6. One of Malco's customers to whom Properzi rods were sold is the petitioner in W. P. No. 4631 of 1975. It purchased from Malco 67098 M. Tonnes of EC Grade Electrolytic aluminium rods other than extruded and paid thereon excise duty of Rs. 5,96,845.26. Similarly Malco had supplied these rods to other constituents and paid excise duty on the supplies so made by them between January 1967 to 28th February, 1969 amounting to Rs. 1,24,28,992.92.
7. Later the High Court of Gujarat by its judgment dated 18-3-1972 in Special Civil Appln. Nos. 909 to 911 of 1970 (Prem Conductors Pvt. Ltd. v. Asstt. Collector of Customs) held that 'in respect of electrolytic aluminium rods other than extruded, no excise duty was payable under the Central Excise Tariff and that as such they were not, on import, liable to countervailing duty under Section 2-A of the Indian Tariff Act, 1934'. Taking advantage of the said decision of the Gujarat High Court, the petitioner company in W.P. 4631 of 1975 made a claim on Malco its seller, for the refund of the excise duty which it had paid as part of the price of the aluminium properzi rods. Apprehending that it will be exposed to similar claims from all the purchasers of Properzi rods in view of the judgment of the Gujarat High Cqurt, Malco claimed on 24-11-1972, refund of a sum of Rs. 1,24,28,992-92 being the excise duty paid for the period prior to the introduction of sub-item (aa) in item 27 of the First Schedule to the Central Excises and Salt Act, 1944 by the Finance Act of 1969.
8. By show cause notice dated 14-9-1974, the Assistant Collector of Central Excise called upon Malco to show cause why the claim for refund of the excise duty paid should not be rejected as time barred, on the ground that the claim for refund had noli been, presented within three months as prescribed under rule 11 of the Central Excise Rules or within one year under Rule 173-J of-the said rules. On 4-11-1974 Malco submitted its reply to the aforesaid show cause notice wherein it contended that the provisions of Rule 11 or Rule 173-J of the Central Excise Rules had no application to the refund claimed by it as the levy and the payment of excise duty was illegal, without jurisdiction and without the authority of law. Malco was also given a personal hearing with reference to its claim for refund. At the personal hearing, on behalf of Malco it was submitted that the claim for refund being for the amount which was collected illegally unauthorisedly and without the authority of law, the provisions of the rules providing limitation were not applicable, that the normal period of limitation for filing a suit for obtaining refund of money paid under a mistake of law was three years from the date of the detection of the mistake, that Rule 11 or Rule 173-J of the Central Excise Rules would apply only to correct certain clerical errors and would not cover cases of tax collected illegally.

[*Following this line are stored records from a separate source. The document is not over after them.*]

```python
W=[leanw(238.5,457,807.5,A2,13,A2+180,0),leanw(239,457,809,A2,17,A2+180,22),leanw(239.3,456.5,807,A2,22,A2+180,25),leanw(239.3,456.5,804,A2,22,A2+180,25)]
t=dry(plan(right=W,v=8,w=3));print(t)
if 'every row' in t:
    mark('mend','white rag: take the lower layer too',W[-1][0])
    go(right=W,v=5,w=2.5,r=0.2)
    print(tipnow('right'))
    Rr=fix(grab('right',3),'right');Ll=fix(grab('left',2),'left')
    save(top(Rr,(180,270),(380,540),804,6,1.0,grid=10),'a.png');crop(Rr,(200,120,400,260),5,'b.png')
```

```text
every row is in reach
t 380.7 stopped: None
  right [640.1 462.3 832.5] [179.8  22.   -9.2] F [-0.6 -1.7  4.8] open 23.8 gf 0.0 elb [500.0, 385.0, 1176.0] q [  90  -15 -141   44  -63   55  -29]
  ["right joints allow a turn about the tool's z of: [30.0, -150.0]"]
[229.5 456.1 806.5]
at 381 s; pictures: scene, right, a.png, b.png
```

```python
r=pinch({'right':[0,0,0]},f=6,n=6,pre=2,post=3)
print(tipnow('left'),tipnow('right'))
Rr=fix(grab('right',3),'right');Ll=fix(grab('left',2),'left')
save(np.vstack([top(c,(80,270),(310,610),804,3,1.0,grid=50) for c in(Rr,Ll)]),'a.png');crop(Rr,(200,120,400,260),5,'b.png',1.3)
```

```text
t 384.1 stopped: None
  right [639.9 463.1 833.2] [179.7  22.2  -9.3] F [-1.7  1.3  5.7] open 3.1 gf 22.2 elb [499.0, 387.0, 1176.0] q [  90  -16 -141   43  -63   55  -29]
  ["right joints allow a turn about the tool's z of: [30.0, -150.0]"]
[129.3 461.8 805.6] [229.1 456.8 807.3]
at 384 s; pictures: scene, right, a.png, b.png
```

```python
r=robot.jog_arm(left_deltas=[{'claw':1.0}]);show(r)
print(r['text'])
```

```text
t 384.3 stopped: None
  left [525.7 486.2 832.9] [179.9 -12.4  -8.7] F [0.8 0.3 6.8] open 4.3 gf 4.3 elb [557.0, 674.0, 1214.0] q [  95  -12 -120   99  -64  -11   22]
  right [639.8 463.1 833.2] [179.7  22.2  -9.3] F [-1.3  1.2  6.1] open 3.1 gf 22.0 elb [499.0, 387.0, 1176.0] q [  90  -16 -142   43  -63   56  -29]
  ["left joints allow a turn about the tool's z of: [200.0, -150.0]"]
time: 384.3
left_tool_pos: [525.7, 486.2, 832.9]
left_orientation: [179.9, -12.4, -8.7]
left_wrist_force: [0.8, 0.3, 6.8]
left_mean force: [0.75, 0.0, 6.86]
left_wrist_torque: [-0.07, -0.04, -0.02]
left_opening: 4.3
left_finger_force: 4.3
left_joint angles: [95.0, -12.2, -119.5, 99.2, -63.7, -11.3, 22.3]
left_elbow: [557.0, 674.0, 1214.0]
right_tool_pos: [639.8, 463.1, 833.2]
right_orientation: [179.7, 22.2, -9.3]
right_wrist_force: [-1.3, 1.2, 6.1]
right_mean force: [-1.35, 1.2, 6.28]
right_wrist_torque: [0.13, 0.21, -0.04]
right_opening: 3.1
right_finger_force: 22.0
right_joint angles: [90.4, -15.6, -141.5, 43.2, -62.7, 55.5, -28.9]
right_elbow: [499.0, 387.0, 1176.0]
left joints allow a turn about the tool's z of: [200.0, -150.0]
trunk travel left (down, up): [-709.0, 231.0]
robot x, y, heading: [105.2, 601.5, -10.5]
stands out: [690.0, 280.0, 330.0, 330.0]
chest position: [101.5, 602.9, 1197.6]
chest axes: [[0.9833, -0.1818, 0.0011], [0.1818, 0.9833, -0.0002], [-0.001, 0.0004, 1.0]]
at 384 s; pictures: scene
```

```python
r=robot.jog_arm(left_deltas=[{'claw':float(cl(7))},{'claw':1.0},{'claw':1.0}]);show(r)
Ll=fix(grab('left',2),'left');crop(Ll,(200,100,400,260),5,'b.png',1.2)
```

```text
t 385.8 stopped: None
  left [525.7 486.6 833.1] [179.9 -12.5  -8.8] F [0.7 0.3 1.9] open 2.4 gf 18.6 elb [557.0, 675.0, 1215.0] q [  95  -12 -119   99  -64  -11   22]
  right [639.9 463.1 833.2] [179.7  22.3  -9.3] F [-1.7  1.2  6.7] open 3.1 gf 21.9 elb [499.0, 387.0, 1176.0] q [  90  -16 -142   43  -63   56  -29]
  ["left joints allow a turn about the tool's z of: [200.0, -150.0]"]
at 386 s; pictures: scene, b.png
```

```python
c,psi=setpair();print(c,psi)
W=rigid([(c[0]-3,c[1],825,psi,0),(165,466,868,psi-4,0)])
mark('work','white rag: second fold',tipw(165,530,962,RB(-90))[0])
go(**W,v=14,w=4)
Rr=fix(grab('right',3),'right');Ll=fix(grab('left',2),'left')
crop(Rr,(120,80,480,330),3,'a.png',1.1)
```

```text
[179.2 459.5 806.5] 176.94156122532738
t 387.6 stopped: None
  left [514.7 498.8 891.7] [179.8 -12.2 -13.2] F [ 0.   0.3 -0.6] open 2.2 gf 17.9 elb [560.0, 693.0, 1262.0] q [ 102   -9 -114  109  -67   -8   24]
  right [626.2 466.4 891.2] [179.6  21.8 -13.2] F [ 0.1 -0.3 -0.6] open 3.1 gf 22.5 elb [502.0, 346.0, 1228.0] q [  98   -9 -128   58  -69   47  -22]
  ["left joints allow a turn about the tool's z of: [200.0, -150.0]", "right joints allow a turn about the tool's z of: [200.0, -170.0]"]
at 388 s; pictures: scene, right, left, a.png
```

9. The claim for refund was, however, rejected by the Assistant Collector of Central Excise, Salem, by his order dated 24-2-1975 on the ground that the claim for refund was belated. Aggrieved against the rejection of the claim for refund, Malco preferred an appeal to the Appellate Collector. The Appellate Collector went into the question of limitation as well as into the merits of the case. On the question of limitation he agreed with Malco but on merits he was of the view that the excise duty has rightly been levied on the crude aluminium content of the properzi rods though to all appearances duty was charged on properzi rods, that in the course of manufacture of aluminium rods starting with the raw materials, viz. bauxite or alumini or both, as the case may be, there arrived a stage when molten aluminium which is nothing but aluminium in crude form which is admittedly assessable to duty under item 27(a) of the Central Excise Tariff is produced and therefore properzi rods have rightly been subjected to excise duty under item 27(a). Aggrieved against the order of the Appellate Collector, Malco took the matter in revision to the Government of India. The Government of India gave a personal hearing to Malco and after hearing its counsel ultimately passed an order upholding the order of the Appellate Collector taking the view that the quantity of crude aluminium, whatever may be its form, before it is converted into properzi rods, should suffer excise duty under item 27(a). On the question of limitation also the Government of India took the view that the bar of limitation contained in Rule 11 of the Central Excise 'Rules would apply to the facts of this case. The Government of India ultimately held that the claim for refund deserves rejection both on merits as well as on the question of limitation.
10. In the meanwhile Malco had also filed W.P. Nos. 4629 and 4630 of 1975 before this court, the first one to quash the order of the Assistant Collector rejecting the claim for refund on the ground of delay and the other one for a writ of mandamus directing the respondent to refund the excise duty of Rs. 1,24,28,992-92. After the disposal of the revision petition by the Government of India, the prayer for certiorari originally sought for in W.P. No. 4629 of 1975 was amended with the permission of the court as one for certiorari to quash the order of the Assistant Collector dated 24-2-1975 as ultimately confirmed by the Government of India by its order dated 8-3-1978.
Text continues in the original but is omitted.